Since the proposed SVD projection method starts by normalizing each pulse in the reference library both in time and amplitude scale so that all pulses are equal-length in time, zero-mean and unit-variance, it validates each beat based on the shape of the pulse rather than the absolute values of its features. As a result, this approach is different from the one proposed in SAI algorithm; a value and trend based approach. So it would be interesting to investigate whether combining the two methods would improve the performance of the ABP beat validation. We use the SVD based projection method with each of the nine SAI abnormality conditions to compute the performance of the ABP beat recognition on a testing dataset which will be described in the next section.

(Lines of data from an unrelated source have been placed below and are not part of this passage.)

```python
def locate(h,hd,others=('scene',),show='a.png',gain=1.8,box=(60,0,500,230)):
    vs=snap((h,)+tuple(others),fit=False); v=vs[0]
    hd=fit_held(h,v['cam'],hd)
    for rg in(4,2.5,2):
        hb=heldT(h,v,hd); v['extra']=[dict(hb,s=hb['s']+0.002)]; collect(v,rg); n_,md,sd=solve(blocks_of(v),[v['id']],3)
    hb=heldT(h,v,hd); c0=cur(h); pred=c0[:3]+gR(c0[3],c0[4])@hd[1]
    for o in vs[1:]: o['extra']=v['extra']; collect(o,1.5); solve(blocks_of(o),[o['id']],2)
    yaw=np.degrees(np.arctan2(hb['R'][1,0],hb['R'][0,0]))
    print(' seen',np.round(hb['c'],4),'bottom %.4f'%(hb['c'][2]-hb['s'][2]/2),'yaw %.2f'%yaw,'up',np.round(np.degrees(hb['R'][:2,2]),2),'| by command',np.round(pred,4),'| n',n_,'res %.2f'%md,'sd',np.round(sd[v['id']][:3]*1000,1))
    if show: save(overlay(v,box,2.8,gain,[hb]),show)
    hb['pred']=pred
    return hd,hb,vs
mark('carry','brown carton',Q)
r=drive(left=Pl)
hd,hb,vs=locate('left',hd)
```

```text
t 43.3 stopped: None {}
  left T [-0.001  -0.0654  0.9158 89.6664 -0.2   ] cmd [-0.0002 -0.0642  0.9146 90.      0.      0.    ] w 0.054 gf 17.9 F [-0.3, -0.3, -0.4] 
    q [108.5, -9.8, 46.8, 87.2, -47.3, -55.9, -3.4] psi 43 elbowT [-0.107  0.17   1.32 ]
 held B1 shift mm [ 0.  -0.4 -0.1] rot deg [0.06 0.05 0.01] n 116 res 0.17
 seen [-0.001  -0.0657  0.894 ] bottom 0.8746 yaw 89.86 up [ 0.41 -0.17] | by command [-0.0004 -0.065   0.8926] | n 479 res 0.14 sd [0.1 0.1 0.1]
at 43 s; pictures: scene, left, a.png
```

To define the noise and signal subspace, we perform the SVD on a library of validated ABP pulses which has been constructed as the following. Signal segments were selected from the archived ABP and ECG signals of 51 patients, including 16 females and 35 males, who were seen as inpatients at the UCLA Ronald Reagan medical center, neurosurgery unit for different related conditions, e.g. Subarachnoid Hemorrhage (20 cases), Traumatic brain injury (15 cases), Hydrocephalus (8 cases), Intracranial hypertension (3 cases), Slit ventricle syndrome (1 case), brain tumor (1 case), cervical cord injury (1 case), Arterio-Venous Malformation (1 case) and shunt failure (1 case). The average age of these patients was 50 (ranging from 14 to 81 years old). During their hospitalization, these patients received continuous cardiovascular monitoring using the bedside GE monitors. ABP and lead II of ECG signals were archived using either a mobile cart at the bedside that was equipped with the PowerLab TM SP-16 data acquisition system (ADInstruments, Colorado Springs, CO) or the BedMasterTM system that collects data from the GE Unity network which the bedside monitors were connected to. Majority of signals were recorded using the PowerLab system, which sampled ECG and ABP signals at 400 Hz. Sampling rate used in the Bedmaster system was 240 Hz. Signal files in this archive were transformed into the Chart™ Binary file format for further processing.
A 3 to 5 minutes segment of data was randomly selected, in an interval of 12 Hours for each patient, without avoiding noisy regions. These signal segments were subsequently processed by the MOCAIP algorithm  and a dominant ABP pulse was generated for every 30 seconds recording. The generated dominant pulses were assessed by an expert and annotated as valid or invalid pulses (The invalid dominant pulses were caused majorly by noise in the data and/or by the wrong QRS detections). A total of 567 dominant pulses (from the assessed valid pulses) were randomly selected to form a library of ABP pulses. The mean ABP of these pulses was 77.61±41.76 mmHg. The use of these archived waveform data in an anonymous fashion has been granted a wavier of consent by the UCLA IRB.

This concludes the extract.